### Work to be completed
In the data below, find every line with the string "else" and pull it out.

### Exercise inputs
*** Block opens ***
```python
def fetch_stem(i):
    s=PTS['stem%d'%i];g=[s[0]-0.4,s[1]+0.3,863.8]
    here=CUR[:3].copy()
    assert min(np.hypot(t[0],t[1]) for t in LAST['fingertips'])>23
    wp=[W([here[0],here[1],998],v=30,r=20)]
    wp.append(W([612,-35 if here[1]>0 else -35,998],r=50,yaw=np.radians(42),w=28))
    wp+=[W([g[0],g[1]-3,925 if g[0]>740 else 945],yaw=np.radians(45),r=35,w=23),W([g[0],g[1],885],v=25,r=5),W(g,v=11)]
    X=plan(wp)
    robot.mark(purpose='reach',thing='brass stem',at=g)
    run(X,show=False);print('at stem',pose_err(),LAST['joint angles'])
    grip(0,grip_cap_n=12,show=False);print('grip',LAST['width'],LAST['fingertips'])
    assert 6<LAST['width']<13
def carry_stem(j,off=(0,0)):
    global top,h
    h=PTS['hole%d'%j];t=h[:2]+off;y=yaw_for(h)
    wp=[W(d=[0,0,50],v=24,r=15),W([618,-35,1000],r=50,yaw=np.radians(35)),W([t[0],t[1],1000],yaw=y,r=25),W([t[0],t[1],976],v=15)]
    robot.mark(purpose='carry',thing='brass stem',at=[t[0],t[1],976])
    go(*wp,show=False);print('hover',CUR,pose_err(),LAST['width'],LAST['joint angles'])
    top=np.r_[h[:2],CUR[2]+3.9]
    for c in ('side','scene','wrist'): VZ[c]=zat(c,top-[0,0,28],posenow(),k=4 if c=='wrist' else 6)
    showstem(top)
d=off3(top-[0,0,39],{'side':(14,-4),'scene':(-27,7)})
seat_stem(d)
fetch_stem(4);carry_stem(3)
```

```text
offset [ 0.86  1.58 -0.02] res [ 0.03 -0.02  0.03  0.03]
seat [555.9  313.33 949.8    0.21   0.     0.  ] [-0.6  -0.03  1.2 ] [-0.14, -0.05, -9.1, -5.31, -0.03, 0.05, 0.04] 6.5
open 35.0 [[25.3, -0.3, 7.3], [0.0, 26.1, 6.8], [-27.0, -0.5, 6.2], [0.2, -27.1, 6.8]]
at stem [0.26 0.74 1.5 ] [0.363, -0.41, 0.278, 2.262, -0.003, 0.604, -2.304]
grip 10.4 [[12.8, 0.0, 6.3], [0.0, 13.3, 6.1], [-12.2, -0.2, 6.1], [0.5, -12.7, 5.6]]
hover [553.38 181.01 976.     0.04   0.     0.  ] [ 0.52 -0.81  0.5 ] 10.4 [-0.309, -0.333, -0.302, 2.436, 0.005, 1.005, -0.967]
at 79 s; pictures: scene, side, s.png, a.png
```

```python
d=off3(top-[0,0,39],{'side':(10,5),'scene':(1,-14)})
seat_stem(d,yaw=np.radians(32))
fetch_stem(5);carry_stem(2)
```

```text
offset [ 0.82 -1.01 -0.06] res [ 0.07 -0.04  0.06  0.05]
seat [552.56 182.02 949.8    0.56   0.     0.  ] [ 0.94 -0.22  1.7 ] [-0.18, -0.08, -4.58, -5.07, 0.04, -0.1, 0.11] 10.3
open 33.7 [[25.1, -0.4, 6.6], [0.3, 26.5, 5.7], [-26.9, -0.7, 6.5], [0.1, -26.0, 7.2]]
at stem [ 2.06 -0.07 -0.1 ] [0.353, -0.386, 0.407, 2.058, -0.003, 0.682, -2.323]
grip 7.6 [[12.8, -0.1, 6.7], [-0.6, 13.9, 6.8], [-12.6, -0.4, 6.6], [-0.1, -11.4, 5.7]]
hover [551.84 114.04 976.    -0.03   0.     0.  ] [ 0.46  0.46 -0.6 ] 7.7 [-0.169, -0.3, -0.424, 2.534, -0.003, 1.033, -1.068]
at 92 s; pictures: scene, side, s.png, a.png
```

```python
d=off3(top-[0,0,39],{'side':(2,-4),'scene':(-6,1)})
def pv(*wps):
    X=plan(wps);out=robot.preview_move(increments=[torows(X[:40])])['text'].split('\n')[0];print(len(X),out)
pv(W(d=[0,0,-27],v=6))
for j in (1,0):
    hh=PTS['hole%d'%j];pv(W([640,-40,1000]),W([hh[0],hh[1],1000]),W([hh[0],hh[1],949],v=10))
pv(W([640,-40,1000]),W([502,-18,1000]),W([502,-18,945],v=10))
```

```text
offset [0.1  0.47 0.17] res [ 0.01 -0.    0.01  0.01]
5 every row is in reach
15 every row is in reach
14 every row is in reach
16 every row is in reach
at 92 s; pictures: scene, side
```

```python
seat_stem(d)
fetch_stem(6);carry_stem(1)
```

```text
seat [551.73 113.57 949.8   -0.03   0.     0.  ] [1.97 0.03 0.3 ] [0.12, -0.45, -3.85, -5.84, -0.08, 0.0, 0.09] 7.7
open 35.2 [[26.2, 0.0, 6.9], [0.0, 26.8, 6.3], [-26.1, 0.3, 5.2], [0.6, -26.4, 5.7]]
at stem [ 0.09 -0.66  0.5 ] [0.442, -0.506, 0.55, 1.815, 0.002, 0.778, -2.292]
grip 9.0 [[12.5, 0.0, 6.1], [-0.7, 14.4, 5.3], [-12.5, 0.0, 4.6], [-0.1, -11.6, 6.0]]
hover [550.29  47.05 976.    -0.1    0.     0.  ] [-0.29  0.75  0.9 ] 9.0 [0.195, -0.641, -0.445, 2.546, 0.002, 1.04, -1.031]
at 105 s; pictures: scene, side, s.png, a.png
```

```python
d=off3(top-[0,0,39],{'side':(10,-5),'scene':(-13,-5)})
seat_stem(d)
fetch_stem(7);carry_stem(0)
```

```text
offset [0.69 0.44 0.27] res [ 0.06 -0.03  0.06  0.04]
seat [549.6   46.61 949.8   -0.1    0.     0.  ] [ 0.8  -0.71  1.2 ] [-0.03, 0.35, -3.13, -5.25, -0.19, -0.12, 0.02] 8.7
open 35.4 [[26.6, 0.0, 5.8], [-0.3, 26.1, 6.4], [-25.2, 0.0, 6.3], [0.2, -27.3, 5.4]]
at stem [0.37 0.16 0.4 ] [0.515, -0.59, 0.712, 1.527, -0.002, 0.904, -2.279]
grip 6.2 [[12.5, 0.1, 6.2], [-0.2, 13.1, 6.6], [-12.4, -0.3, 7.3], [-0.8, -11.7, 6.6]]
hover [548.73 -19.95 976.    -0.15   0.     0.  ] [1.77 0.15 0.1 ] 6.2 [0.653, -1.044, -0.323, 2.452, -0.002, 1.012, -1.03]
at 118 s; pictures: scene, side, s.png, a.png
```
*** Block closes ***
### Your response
    wp.append(W([612,-35 if here[1]>0 else -35,998],r=50,yaw=np.radians(42),w=28))
    wp+=[W([g[0],g[1]-3,925 if g[0]>740 else 945],yaw=np.radians(45),r=35,w=23),W([g[0],g[1],885],v=25,r=5),W(g,v=11)]
    for c in ('side','scene','wrist'): VZ[c]=zat(c,top-[0,0,28],posenow(),k=4 if c=='wrist' else 6)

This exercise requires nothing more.